Answer: (c.) Bochdalek. The most common type of CDH is Bochdalek (80%), the most common type of defect is posterior lateral. Anterior defects or Morgagni are more likely delayed in presentation and less common. Bilateral CDH are rare and usually fatal.

  1. 2.

    Question 2: What are the goals of initial management in a newborn with CDH?

    1. a.

      Bag ventilation, monitor to see how baby does, feed when ready.

    2. b.

      Immediate intubation, gastric decompression, gentle ventilation.

    3. c.

      Bag ventilation, fluid resuscitation as need, up to 60 ml/kg.

    4. d.

      Gastric decompression and high-frequency ventilation with high pressures.

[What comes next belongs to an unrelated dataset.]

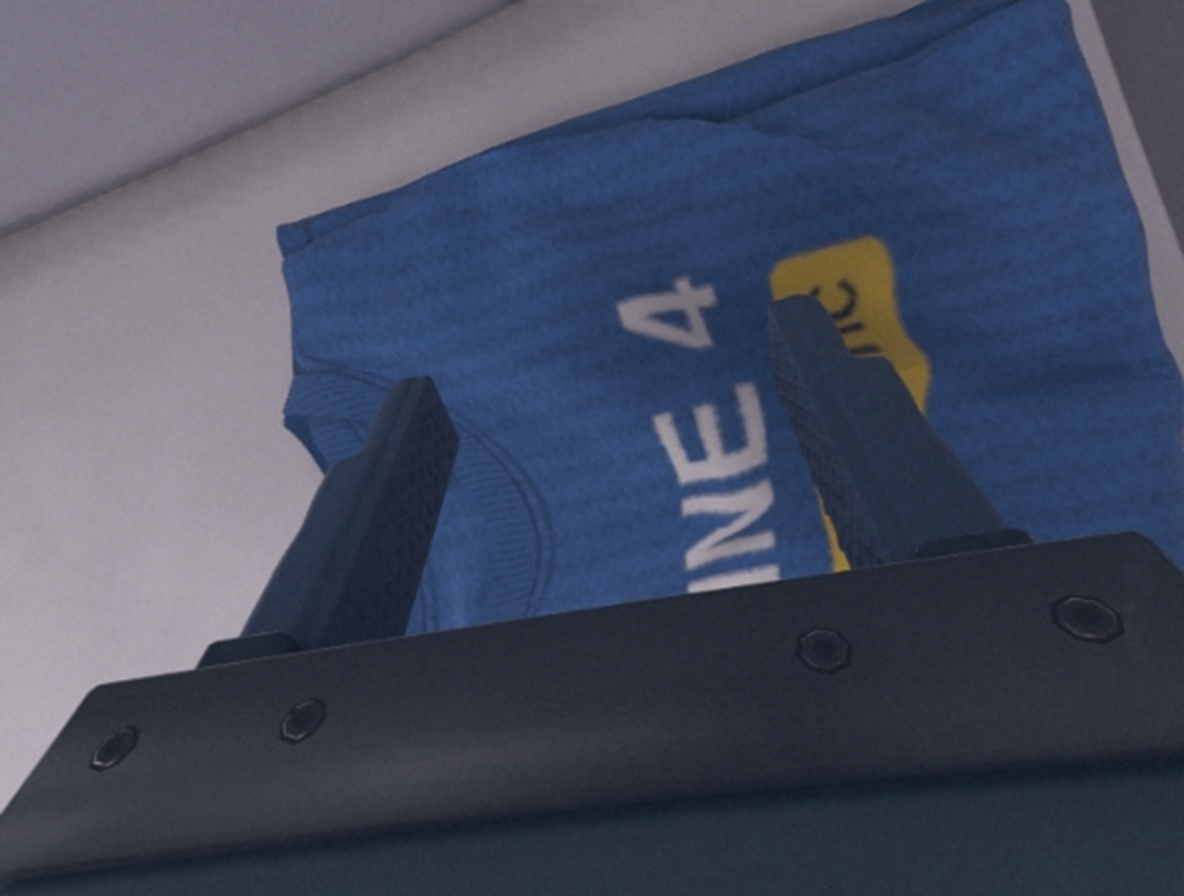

Answer: (b.) Immediate intubation, gastric decompression, gentle ventilation. Goal in CDH is to intubate early to avoid GI filling with air, gastric decompression, gentle ventilation with low-pressure ventilation and high frequency. Do not want high-pressure ventilation to prevent barotrauma in already compromised lungs.

  1. 3.

    Question 3: What can predict poor outcome or difficult management CDH?

    1. a.

      LHR = 1.0, spleen in chest, SpO2 = 90%.

    2. b.

      LHR 1.35, stomach in abdomen, PCO2 = 40.

    3. c.

      LHR = 1.0, stomach in chest, peak vent pressure 20 mmHg.

    4. d.

      LHR <0.6, liver in chest, stomach in chest, PCO2 > 70.

Answer: (d.) LHR < 0.6, liver in chest, stomach in chest, PCO2 > 70. Lung-to-head ratio <0.6 portends a bad prognosis, liver and stomach in the chest can be risk for poor outcome, high PCO2 can suggest pulmonary atresia is more severe and poor prognosis.